Huffing by the time she reached the third floor, the woman slowed her pace but not her dialogue. “She never brought no boys around, but she was a favorite. Everyone was always sayin’ hi to her. And she helped anyone who needed it. Once, Bert Thompson couldn’t get his fancy smartphone to work and she helped him. Sweetest thang, that girl.”

Nuala traded knowing looks with Annie and Téya. That was Jessie all right. But it pained, twisted her insides, to think of her being gunned down in an alley.

“A’right,” Mrs. Higginbotham said, unlocking the door and passing the key to Dan. “There ya go. Be real kind and bring that down to me so an old woman doesn’t have to walk three flights of stairs again?”

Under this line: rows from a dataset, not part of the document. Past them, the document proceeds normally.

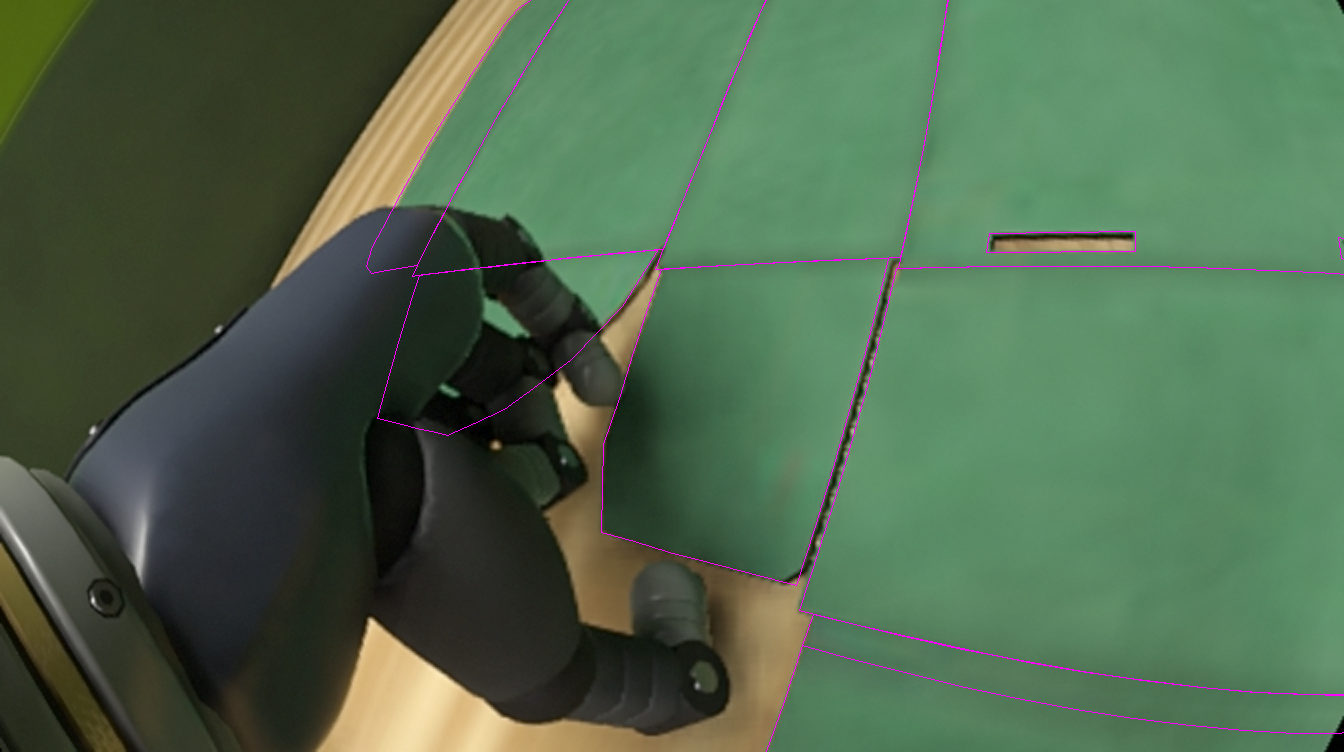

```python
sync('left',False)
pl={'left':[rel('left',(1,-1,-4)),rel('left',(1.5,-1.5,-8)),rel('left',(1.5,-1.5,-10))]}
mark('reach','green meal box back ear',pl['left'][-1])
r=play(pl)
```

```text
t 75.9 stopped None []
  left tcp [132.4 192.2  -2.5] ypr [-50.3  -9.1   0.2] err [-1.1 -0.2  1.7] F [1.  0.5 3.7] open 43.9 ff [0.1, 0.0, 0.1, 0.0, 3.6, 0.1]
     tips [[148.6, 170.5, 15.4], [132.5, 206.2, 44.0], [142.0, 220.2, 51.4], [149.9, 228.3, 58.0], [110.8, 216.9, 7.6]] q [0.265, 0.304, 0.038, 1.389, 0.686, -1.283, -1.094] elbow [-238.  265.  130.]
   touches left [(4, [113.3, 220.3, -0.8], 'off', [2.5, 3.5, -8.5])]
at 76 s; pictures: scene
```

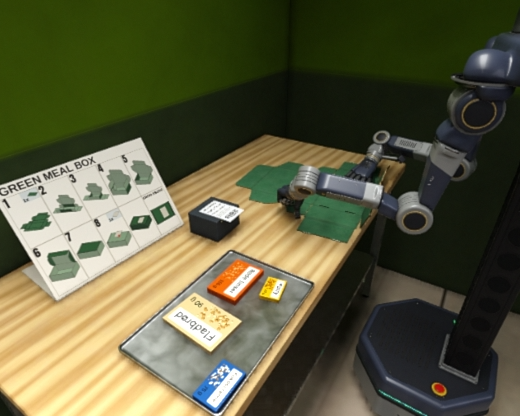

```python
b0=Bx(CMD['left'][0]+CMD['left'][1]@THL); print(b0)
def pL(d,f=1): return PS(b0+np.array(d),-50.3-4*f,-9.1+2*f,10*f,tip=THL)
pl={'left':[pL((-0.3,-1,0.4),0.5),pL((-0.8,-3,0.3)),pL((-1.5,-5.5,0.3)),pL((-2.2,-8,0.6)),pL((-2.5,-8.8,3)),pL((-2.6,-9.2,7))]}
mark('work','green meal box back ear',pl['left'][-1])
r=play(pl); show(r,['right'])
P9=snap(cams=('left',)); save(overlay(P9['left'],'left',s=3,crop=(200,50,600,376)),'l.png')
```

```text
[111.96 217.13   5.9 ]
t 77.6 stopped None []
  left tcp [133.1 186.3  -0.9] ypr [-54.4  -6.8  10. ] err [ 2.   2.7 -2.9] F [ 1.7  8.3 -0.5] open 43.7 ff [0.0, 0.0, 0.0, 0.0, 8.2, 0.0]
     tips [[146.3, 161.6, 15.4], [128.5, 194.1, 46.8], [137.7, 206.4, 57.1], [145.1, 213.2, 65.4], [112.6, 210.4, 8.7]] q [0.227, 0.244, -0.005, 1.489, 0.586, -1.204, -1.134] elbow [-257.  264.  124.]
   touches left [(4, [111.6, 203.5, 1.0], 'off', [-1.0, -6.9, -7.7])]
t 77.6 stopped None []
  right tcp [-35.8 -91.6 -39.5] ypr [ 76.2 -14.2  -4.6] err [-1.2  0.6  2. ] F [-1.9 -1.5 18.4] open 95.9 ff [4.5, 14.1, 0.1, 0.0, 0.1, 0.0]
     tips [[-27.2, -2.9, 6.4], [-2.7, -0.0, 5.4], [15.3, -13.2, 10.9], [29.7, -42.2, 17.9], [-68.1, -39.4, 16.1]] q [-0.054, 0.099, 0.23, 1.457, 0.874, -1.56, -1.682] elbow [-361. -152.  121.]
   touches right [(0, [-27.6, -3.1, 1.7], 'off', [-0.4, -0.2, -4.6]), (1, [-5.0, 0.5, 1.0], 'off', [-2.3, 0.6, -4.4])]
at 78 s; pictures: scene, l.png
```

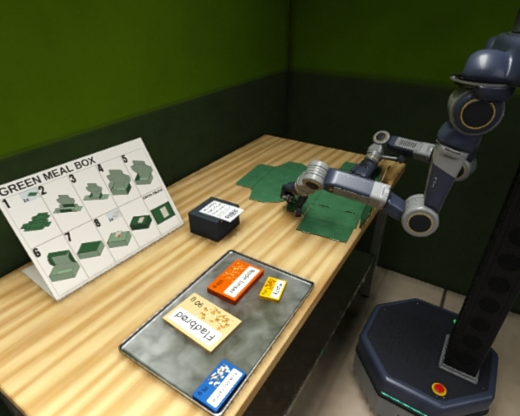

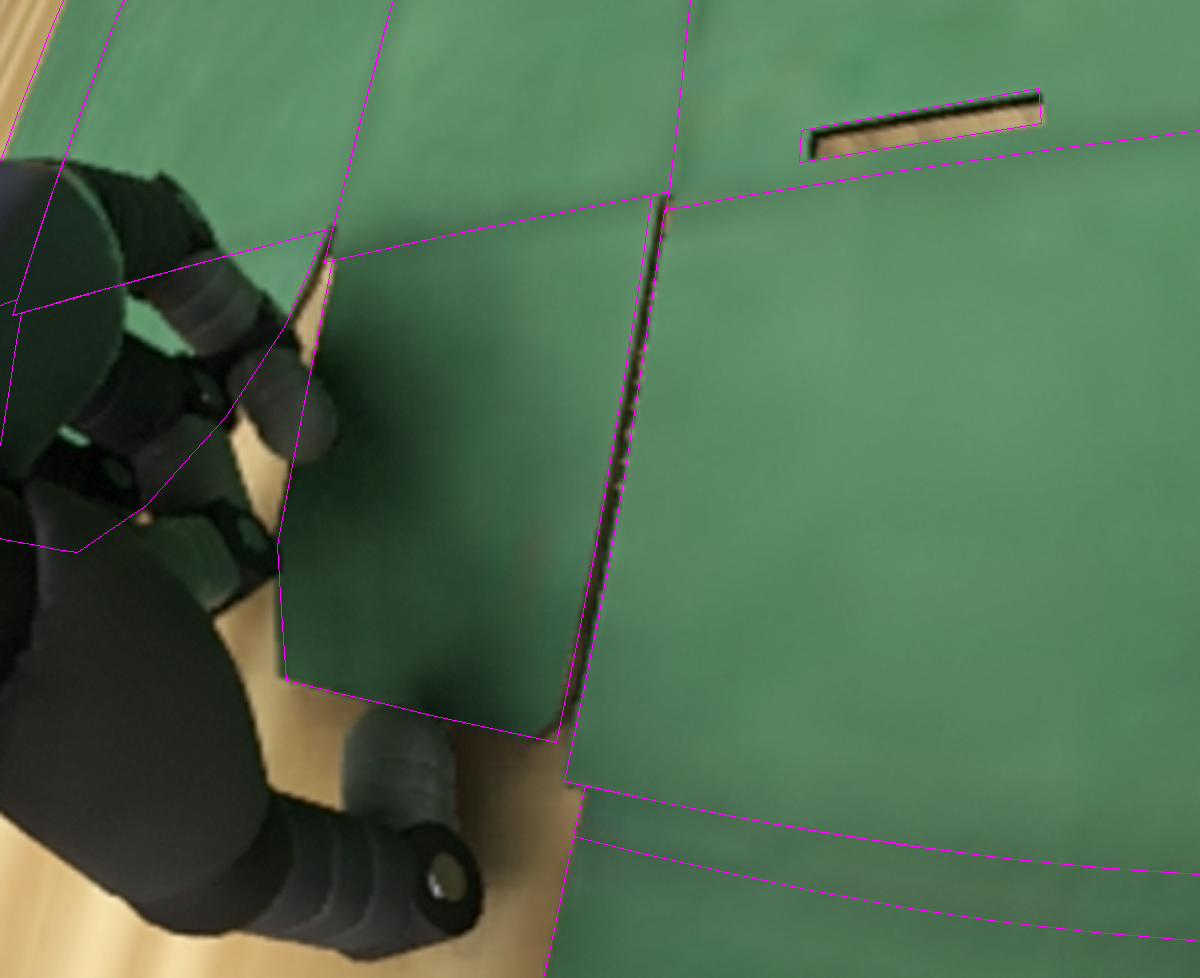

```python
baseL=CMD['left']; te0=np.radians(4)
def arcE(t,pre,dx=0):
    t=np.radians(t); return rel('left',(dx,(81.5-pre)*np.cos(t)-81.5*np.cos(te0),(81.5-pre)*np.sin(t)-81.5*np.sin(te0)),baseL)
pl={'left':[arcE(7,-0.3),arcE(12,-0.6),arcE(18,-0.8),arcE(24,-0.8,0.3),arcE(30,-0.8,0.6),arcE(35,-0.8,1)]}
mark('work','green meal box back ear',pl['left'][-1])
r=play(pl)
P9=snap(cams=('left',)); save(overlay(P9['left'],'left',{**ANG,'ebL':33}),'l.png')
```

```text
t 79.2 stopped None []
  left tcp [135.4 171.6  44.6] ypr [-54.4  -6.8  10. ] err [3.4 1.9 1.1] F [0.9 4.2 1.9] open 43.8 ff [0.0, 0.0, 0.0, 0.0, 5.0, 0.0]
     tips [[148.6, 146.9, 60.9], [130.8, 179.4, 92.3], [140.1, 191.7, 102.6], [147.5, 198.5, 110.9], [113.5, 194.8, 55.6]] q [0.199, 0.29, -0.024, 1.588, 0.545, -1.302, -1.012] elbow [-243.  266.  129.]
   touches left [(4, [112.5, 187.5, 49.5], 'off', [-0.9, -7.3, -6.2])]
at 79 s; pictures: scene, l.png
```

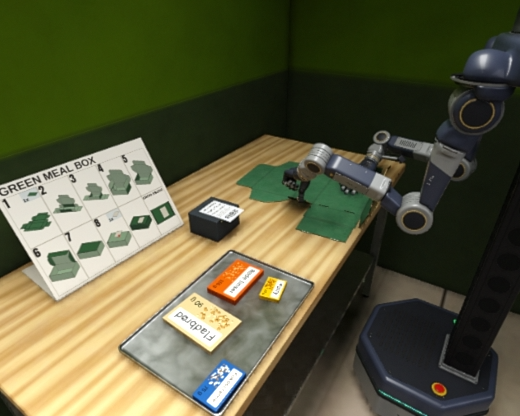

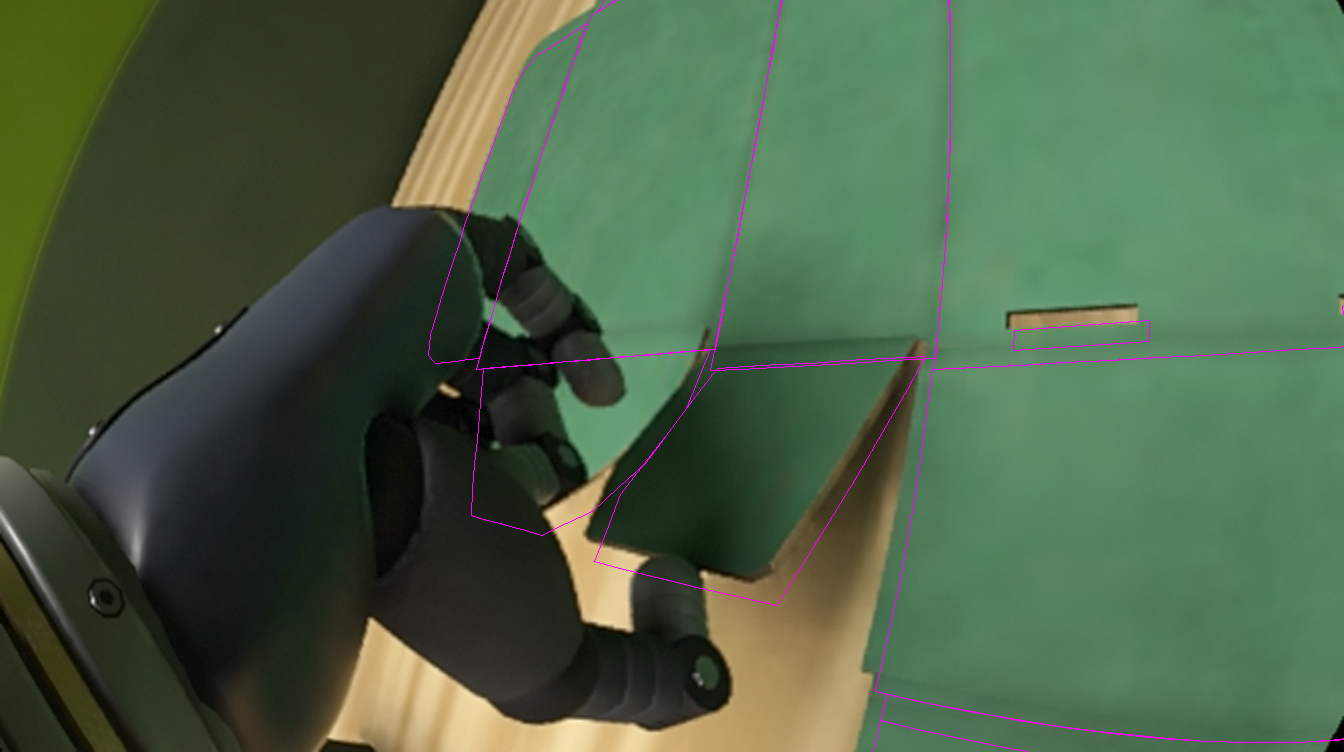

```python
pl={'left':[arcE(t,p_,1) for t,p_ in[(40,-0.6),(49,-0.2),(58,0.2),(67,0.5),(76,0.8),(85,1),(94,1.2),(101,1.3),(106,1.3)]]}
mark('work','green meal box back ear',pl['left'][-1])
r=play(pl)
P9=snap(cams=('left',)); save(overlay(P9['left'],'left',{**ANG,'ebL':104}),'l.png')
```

Dan gave his agreement as Zulu entered the apartment.

Nuala was first in. Anticipation of what she’d find met with shock. “It’s ransacked.” She stepped over a scrawny metal lamp and moved toward the futon that had been sliced open, batting bleeding out.

Nuala slid toward the back wall that held a small counter, sink, and a two-burner stove. A microwave sat on the counter. Nuala recoiled when she saw something black skitter out of sight.

“Not exactly the Hilton.” Dan Baker stood behind her, a hand resting on her shoulder to steady her. “Take it you don’t have to live with those things.”

“Not in peace anyway,” she said.

He laughed then turned to the apartment. “Looks like someone beat us to it. When I was here the night she was killed, the place was messy, but not like this.”

“I’m not seeing anything,” Houston said as he looked around. “No cables, no Internet lines.”

Nuala walked the seven-hundred-foot efficiency, careful to avoid touching anything. Though the grime and disarray lingered, so did evidence of the strong woman she’d known. Jessie had a thing for all things Africa, so the tribal mask, the carved giraffe, bespoke the soldier who’d felt she was fighting for freedom.